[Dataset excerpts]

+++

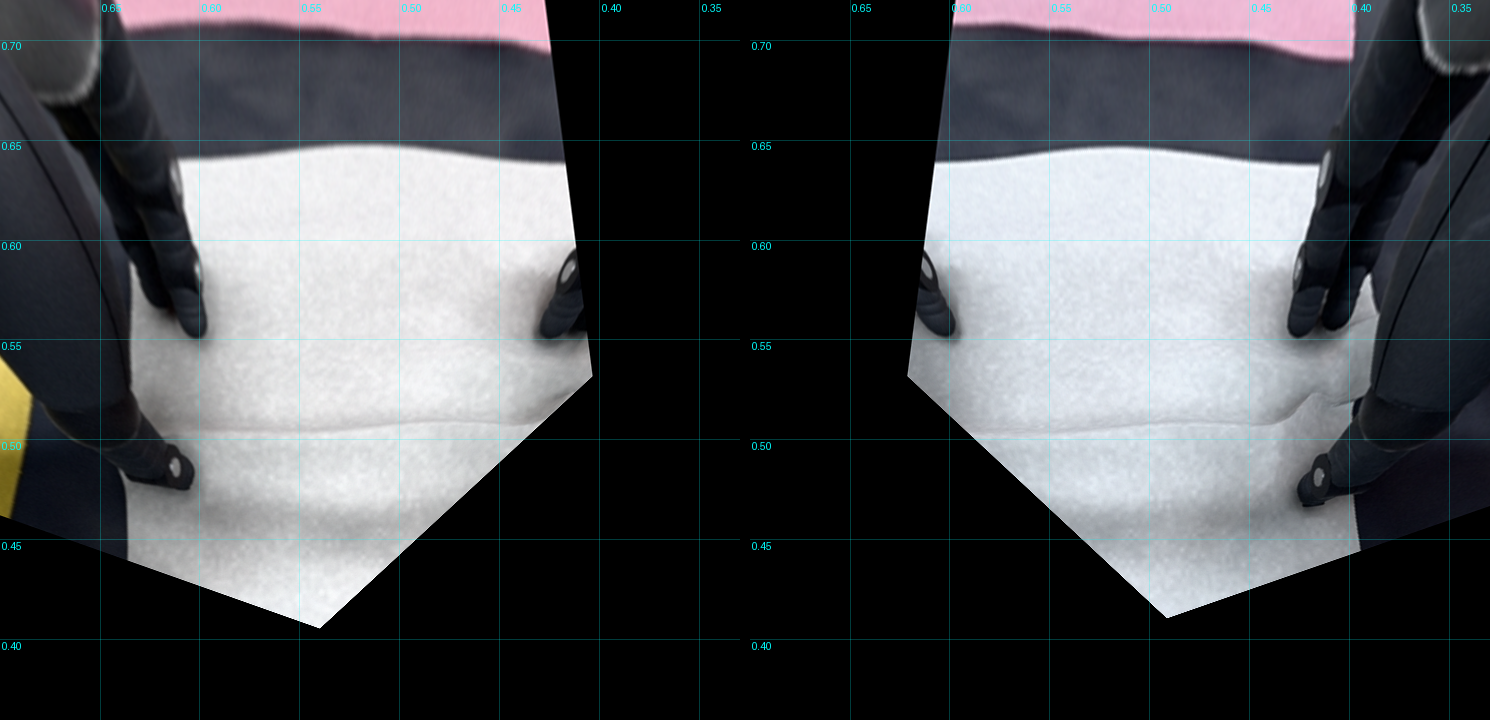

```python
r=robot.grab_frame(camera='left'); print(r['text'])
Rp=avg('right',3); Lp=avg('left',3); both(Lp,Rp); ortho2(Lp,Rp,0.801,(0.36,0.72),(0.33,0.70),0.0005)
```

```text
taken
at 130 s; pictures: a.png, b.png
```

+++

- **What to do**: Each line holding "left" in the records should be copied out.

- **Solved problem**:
r=robot.grab_frame(camera='left'); print(r['text'])
Rp=avg('right',3); Lp=avg('left',3); both(Lp,Rp); ortho2(Lp,Rp,0.801,(0.36,0.72),(0.33,0.70),0.0005)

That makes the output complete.